Tadashi’s already gorgeous in just a white shirt tucked into dark slacks. His sleeves are still unbuttoned, fluttering loosely around his wrists, and Kei makes a mental note to pull out the cuff links that his mom gave Tadashi for Christmas a couple years ago. They’re gold, each inlaid with a small piece of jade, so they’ll match the forest green tie that Tadashi picked out (and then mangled). The tie is perfect, bringing out the flecks of green in his hazel eyes, and Kei just hopes the silk isn’t too wrinkled for Tadashi to actually wear it tonight.
“Do you know where we put the lint roller?” Tadashi asks in a quiet voice, keeping carefully still.
His adam’s apple bobs as he talks, and Kei can’t help brushing the back of his knuckles against it. That little touch turns into a sweet stroke over the warm skin of Tadashi’s throat.
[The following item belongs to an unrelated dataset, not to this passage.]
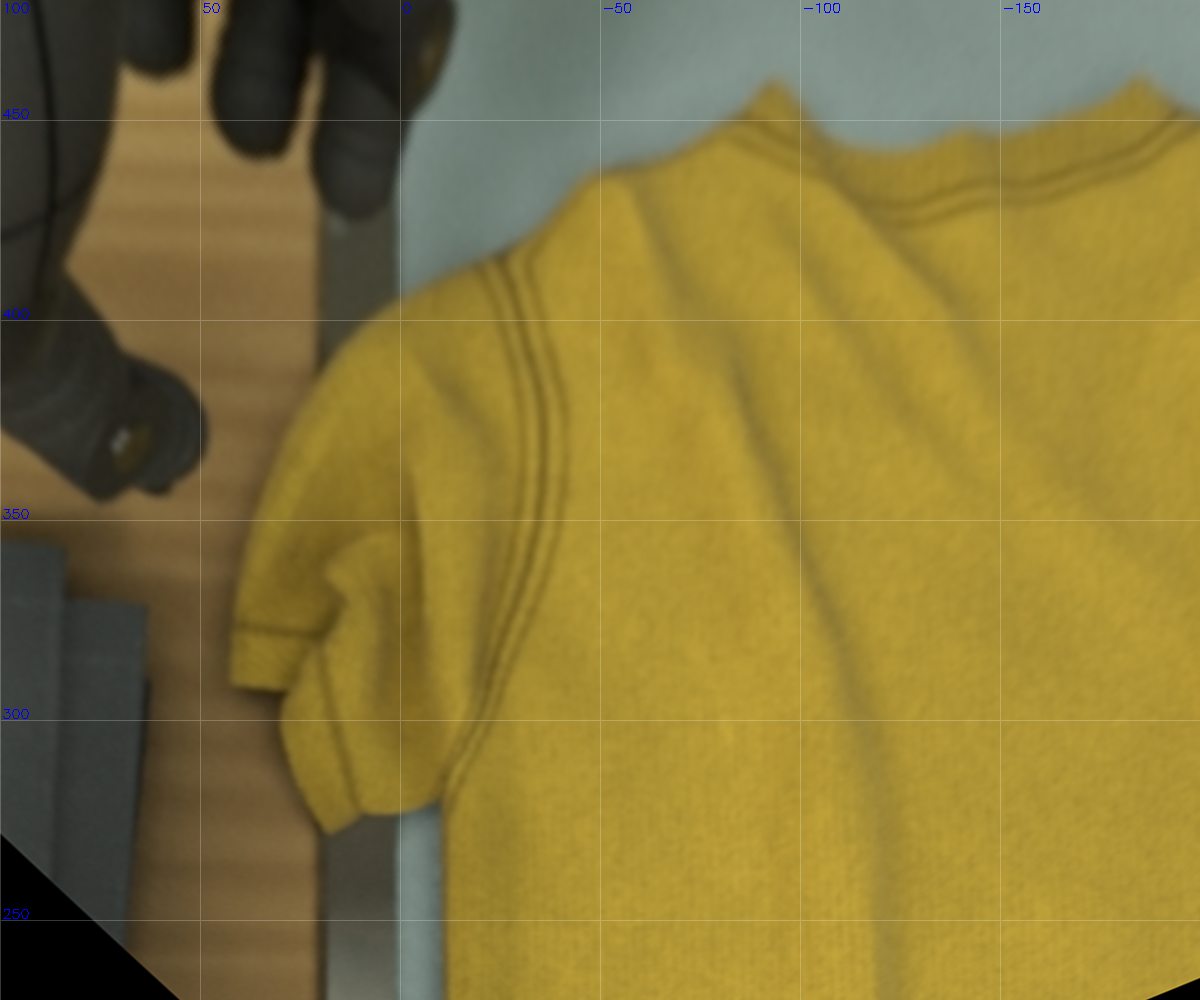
Tadashi’s eyes fall closed and he hums absently.
Kei murmurs, “Junk drawer, I think.”
“Hmm, I didn’t see it.”
“I might have one in my bag,” Kei says, only somewhat paying attention. He’s worked the knot out of the tie and the wrinkles seem salvageable, so he starts tugging it into position. “Do you need it tonight?”
“Well, Little Foot took a nap on my suit jacket.” Tadashi huffs a laugh. “So it’s the lint roller, or showing up covered in white cat fur.”
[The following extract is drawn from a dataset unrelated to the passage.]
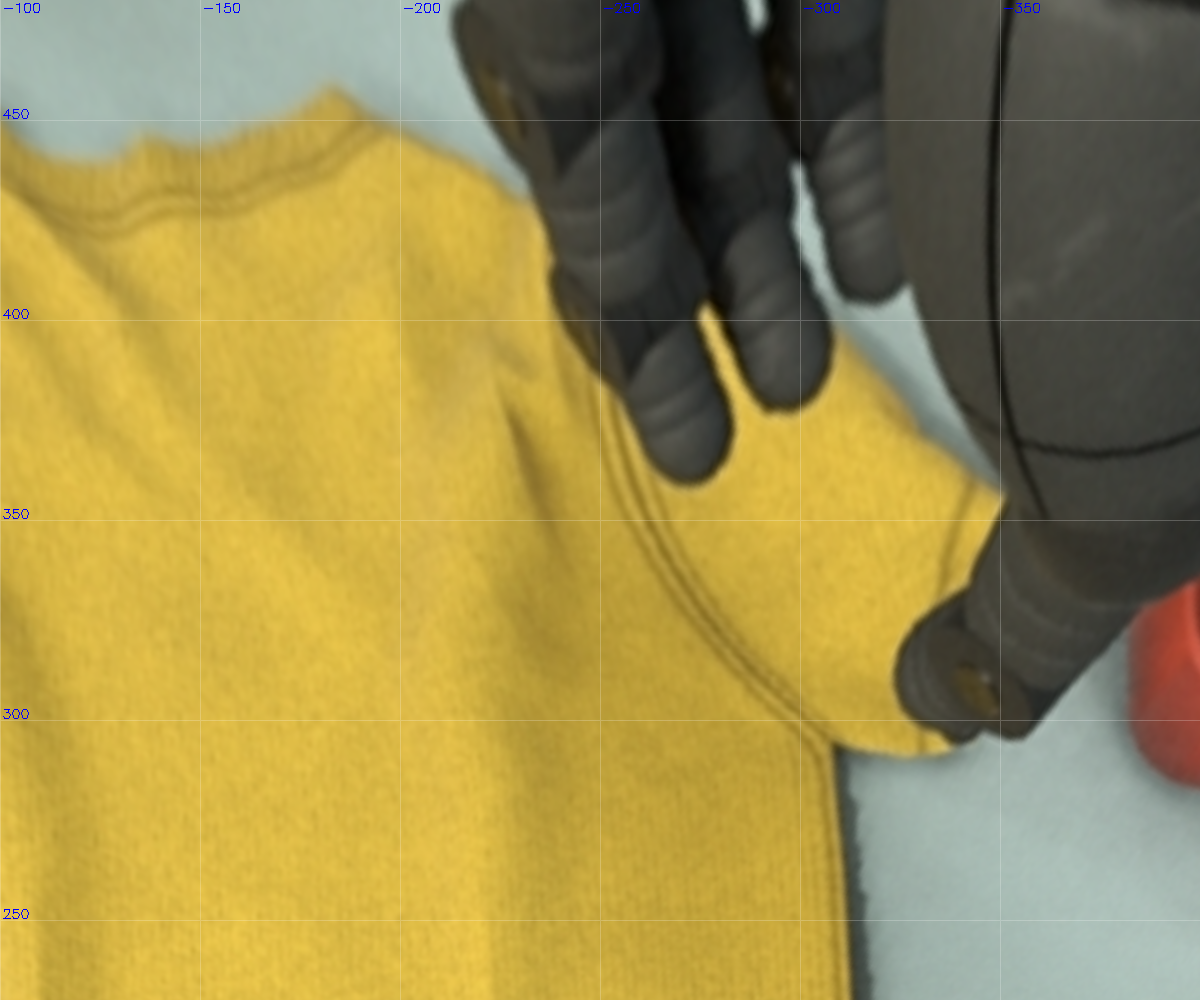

“That little shit,” Kei grumbles, but he’s laughing too. “I’ll find it for you.”
Kei pulls the knot tight, smoothing out the fabric, which might not have been strictly necessary, but this way he gets to run a hand over Tadashi’s chest before letting him go.
Tadashi has other plans. He grabs both of Kei’s lapels—probably wrinkling them too, but honestly, who cares?—and pulls him into a kiss. This kiss is nothing like the one he’d pressed into Kei’s cheek almost a decade ago. It’s slow and indulgent, confident in its familiarity. Kei cups Tadashi’s cheek in one hand and deepens the kiss, sinking into it. Tadashi tastes like mint toothpaste, and his lips fit perfectly against Kei’s. They always have.
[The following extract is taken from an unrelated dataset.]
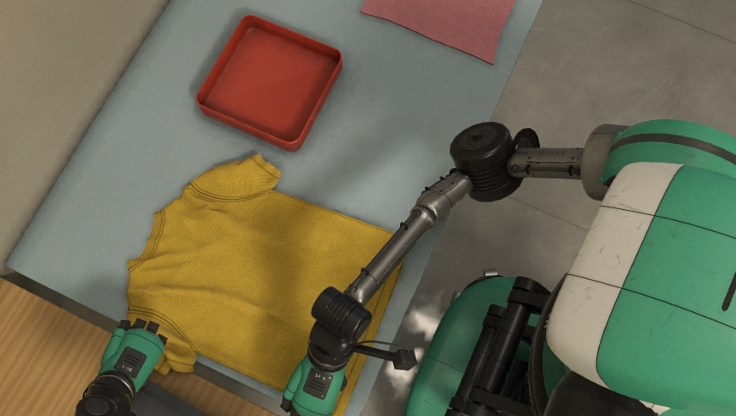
When they part, Tadashi nuzzles his nose against Kei’s, making him smile. He looks down into Tadashi’s face, with its beautiful, feline eyes and constellation of freckles and smiling, well-kissed lips, and the anxiety he was feeling earlier melts away entirely.
Kei knows, unequivocally and without a shred of doubt, that he’s making the right choice.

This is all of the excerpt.